Di sisi lain, model ini membutuhkan komitmen jangka panjang dari perusahaan, yang belum tentu bersedia terutama jika siklus ekonomi sedang menekan margin mereka. Dari sisi makro, usulan ini muncul di tengah tekanan fiskal yang sudah tergambar dari defisit APBN Rp240 triliun per Maret 2026. Pemerintah perlu hati-hati dalam mendesain insentif agar tidak memperlebar defisit, tetapi juga tidak mengorbankan efektivitas.
Mengapa Ini Penting
Usulan Kadin ini menyoroti kesalahan diagnosis yang umum terjadi selama ini: perlambatan kredit UMKM kerap disalahkan pada suku bunga tinggi, padahal penyebab utamanya adalah lesu permintaan. Jika pemerintah mengadopsi model closed loop dengan menggeser subsidi dari sisi suplai (subsidi bunga) ke sisi permintaan (insentif perusahaan), maka pola pembiayaan UMKM di Indonesia bisa berubah secara fundamental. Skema ini juga berpotensi memperkuat rantai pasok domestik dan mengurangi ketergantungan UMKM pada pembiayaan berbasis utang semata. Namun, risiko kegagalan koordinasi antarlembaga dan resistensi dari penerima subsidi lama cukup besar.
Dampak ke Bisnis
- UMKM binaan perusahaan mitra akan mendapatkan kepastian permintaan dan akses pembiayaan yang lebih mudah, sehingga dapat meningkatkan kapasitas produksi dan pendapatan. Namun, UMKM di luar rantai pasok tersebut mungkin semakin tertinggal jika akses kredit konvensional tetap lambat.
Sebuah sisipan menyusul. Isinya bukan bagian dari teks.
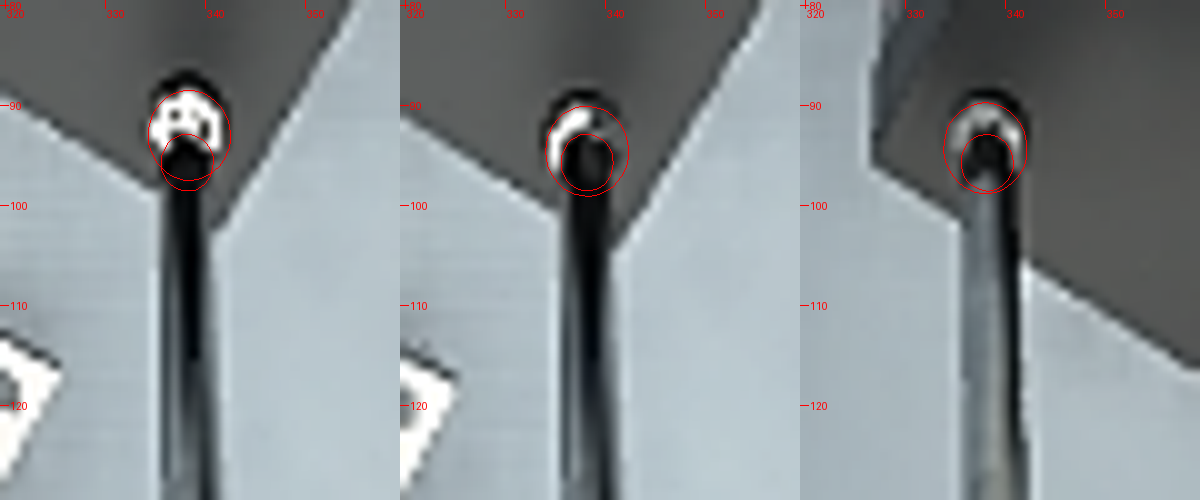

- Perbankan, khususnya bank fokus UMKM seperti BRI, akan diuntungkan jika skema closed loop meningkatkan kualitas debitur dan menurunkan risiko kredit. Pertumbuhan kredit UMKM yang lebih tinggi juga akan memperbaiki rasio intermediasi dan profitabilitas bank.
- Pemerintah menghadapi dilema: merealokasi subsidi KUR ke insentif fiskal dapat menghemat anggaran jika insentif lebih kecil dari subsidi yang dihapus, namun risiko politiknya tinggi karena kelompok penerima subsidi yang sudah mapan akan menolak. Jika tidak dijalankan hati-hati, defisit APBN yang sudah lebar bisa semakin tertekan.
Yang Perlu Dipantau
- Yang perlu dipantau: respons resmi Kemenkeu dan Kemenkop UKM terhadap usulan Kadin — apakah ada pembahasan dalam rapat koordinasi nasional atau revisi postur subsidi KUR di APBN-P.
- Risiko yang perlu dicermati: resistensi dari asosiasi UMKM atau lembaga keuangan yang selama ini menikmati subsidi bunga KUR — jika terjadi penolakan keras, implementasi bisa tertunda atau diubah.
- Sinyal penting: deklarasi kesediaan perusahaan-perusahaan besar (misalnya Astra, Indofood, Unilever) untuk menjadi mitra dalam skema closed loop — jika ada, menjadi indikator awal keberhasilan model ini.
Analisis ini dibuat oleh sistem AI Feedberry berdasarkan sumber berita publik dan tidak merupakan saran investasi atau keputusan bisnis. Selalu verifikasi dengan sumber primer.